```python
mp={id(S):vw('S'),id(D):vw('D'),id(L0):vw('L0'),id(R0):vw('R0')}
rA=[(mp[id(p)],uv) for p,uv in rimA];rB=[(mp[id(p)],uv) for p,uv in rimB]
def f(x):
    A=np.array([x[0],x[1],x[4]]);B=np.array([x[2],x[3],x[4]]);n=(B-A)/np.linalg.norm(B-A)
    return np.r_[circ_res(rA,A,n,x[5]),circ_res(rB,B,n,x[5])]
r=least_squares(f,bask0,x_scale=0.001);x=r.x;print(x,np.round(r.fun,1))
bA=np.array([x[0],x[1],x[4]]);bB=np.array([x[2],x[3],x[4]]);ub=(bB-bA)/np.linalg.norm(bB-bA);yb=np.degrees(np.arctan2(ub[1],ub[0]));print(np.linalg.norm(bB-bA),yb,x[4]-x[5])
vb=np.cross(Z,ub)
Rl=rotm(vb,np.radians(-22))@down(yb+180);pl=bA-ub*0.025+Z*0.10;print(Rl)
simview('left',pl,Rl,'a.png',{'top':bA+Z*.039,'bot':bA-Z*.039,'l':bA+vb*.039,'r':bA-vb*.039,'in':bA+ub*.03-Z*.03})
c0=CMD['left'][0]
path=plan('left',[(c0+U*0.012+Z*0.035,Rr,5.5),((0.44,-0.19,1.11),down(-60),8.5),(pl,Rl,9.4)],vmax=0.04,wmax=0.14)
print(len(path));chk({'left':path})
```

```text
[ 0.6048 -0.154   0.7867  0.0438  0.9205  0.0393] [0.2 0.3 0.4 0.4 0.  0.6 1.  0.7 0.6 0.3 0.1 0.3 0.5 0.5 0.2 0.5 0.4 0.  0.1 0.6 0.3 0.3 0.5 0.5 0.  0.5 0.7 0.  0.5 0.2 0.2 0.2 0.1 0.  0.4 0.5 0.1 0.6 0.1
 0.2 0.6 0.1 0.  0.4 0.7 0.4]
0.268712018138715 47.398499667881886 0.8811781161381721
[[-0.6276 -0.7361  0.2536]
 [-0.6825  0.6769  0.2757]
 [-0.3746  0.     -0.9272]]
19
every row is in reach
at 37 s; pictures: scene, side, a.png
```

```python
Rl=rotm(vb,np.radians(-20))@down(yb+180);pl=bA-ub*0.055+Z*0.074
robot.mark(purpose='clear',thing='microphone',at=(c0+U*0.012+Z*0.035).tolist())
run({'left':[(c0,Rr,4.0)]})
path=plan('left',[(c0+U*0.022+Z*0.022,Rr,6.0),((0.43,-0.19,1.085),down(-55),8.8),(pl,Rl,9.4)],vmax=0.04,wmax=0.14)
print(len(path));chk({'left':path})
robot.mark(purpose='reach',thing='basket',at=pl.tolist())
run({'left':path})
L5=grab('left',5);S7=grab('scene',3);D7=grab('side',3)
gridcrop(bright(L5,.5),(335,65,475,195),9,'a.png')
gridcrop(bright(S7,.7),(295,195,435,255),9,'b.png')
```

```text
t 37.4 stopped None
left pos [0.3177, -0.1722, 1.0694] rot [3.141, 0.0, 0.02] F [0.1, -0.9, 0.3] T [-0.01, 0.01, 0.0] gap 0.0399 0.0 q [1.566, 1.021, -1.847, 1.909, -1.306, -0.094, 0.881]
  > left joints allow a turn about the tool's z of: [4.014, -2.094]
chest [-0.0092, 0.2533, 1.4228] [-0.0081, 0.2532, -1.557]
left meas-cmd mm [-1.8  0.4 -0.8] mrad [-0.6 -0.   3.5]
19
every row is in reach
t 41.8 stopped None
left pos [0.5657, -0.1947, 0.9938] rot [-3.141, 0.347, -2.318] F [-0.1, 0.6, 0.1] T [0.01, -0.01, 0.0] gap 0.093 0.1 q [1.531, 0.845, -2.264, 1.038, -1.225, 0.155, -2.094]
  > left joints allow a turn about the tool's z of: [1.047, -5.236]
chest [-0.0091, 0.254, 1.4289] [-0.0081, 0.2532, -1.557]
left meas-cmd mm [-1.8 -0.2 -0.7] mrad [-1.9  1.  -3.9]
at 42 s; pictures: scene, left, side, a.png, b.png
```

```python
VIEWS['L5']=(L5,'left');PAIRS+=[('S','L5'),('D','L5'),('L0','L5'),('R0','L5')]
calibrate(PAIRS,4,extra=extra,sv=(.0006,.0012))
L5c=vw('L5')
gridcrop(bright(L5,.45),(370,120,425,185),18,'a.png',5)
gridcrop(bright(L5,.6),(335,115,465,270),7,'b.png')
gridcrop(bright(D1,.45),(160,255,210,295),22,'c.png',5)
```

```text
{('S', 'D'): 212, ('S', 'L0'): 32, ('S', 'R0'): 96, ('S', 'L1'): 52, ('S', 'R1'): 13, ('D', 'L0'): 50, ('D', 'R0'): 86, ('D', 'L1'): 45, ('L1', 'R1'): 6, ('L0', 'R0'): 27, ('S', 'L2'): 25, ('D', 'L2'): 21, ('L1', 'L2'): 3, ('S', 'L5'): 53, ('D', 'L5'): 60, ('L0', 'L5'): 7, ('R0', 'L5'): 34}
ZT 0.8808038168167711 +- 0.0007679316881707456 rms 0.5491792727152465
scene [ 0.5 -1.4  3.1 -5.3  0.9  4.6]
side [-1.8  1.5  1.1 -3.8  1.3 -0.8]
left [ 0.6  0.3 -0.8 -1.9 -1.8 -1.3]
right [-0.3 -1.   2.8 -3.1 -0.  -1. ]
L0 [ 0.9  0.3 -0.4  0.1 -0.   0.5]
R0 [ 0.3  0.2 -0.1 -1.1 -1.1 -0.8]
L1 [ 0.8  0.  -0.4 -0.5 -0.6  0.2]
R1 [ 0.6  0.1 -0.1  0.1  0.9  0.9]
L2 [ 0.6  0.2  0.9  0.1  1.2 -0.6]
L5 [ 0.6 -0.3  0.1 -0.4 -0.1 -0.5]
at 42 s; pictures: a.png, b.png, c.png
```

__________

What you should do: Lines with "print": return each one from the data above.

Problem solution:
r=least_squares(f,bask0,x_scale=0.001);x=r.x;print(x,np.round(r.fun,1))
bA=np.array([x[0],x[1],x[4]]);bB=np.array([x[2],x[3],x[4]]);ub=(bB-bA)/np.linalg.norm(bB-bA);yb=np.degrees(np.arctan2(ub[1],ub[0]));print(np.linalg.norm(bB-bA),yb,x[4]-x[5])
Rl=rotm(vb,np.radians(-22))@down(yb+180);pl=bA-ub*0.025+Z*0.10;print(Rl)
print(len(path));chk({'left':path})
print(len(path));chk({'left':path})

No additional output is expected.